I haven't full thought through it (Jochen is more up-to-date than me
on indy, mh and friends than I am), but in Groovy, we have various
areas where we do various conversions and coercions, like maps
([run:{...}] as Runnable) and closures coercions ({->} as Runnable) to
SAM types, or things like our method pointers that could be turned
into other types (this.&myMethod as Runnable), or our Swing event
handles logic using closures again for various Swing event interfaces.
So I think there could be a few areas where a project like Groovy
could benefit from MethodHandles.asInstance.

Guillaume

On Tue, Mar 29, 2011 at 00:37, John Rose <john.r.r...@oracle.com> wrote:
> You may have noticed that the JSR 292 API includes a conversion operator 
> (called MethodHandles.asInstance) to allow a method handles to interoperate 
> with single-method interfaces, such as Runnable.  This is a small but (maybe) 

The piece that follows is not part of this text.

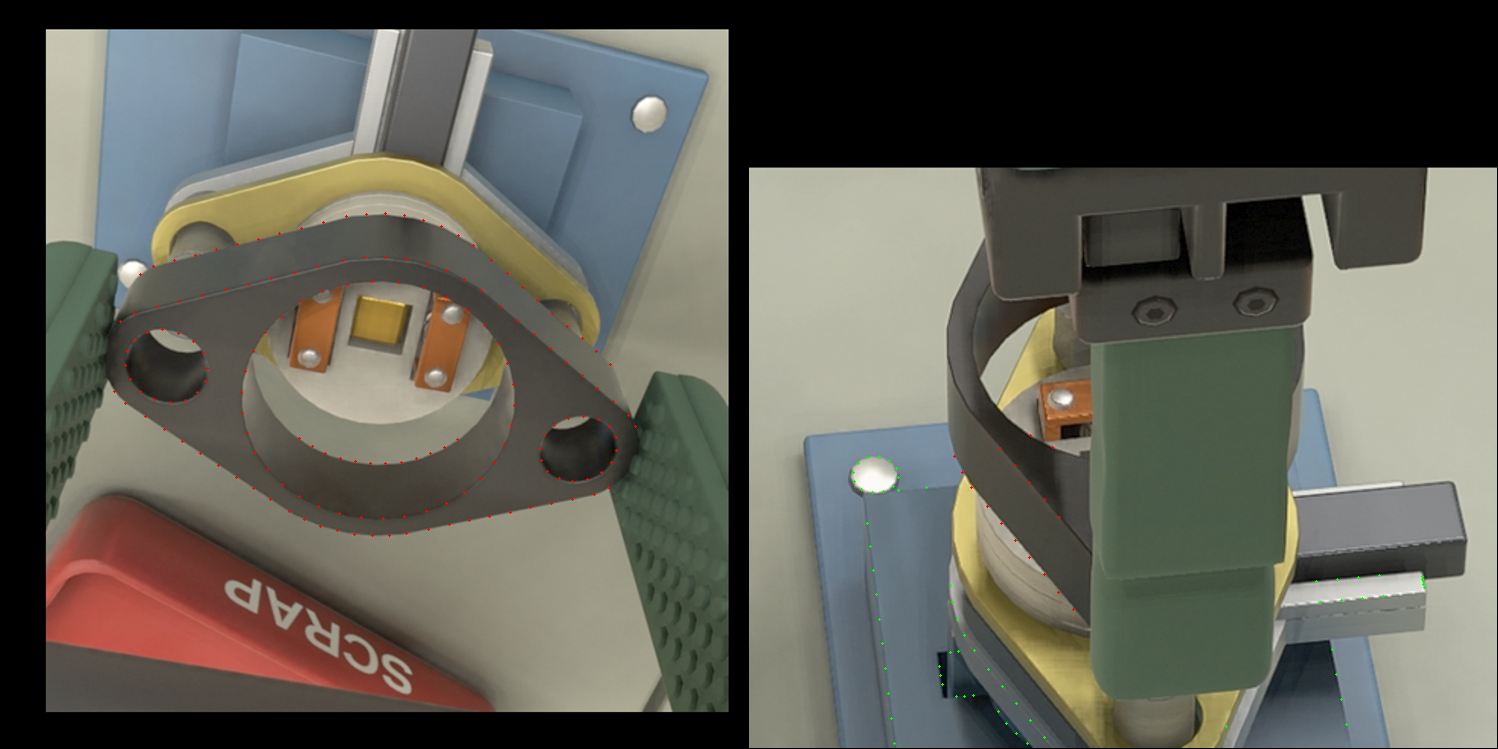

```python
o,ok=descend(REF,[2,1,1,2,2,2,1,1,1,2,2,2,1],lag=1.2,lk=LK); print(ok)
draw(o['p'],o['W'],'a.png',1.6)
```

> useful subset of the SAM conversion which is being defined by Project Lambda.
>
> The Public Review document even mentions "SAM" types, although we are 
> removing that terminology, since it is out of scope for JDK 7.  There is a 
> proposal to remove asInstance from the API altogether, leaving users to solve 
> interoperability by whatever combination of hand-written adapter classes and 
> bytecode spinning.
>
> Here's my question:  Who plans to use asInstance in JDK 7?  What would it 
> cost you if we were to omit it from JDK 7, and you had to wait for the full 
> SAM-integrated version in JDK 8?
>
> Thanks,
> -- John
>
> P.S.  Brief background:  Many function-like types defined in existing (pre-7) 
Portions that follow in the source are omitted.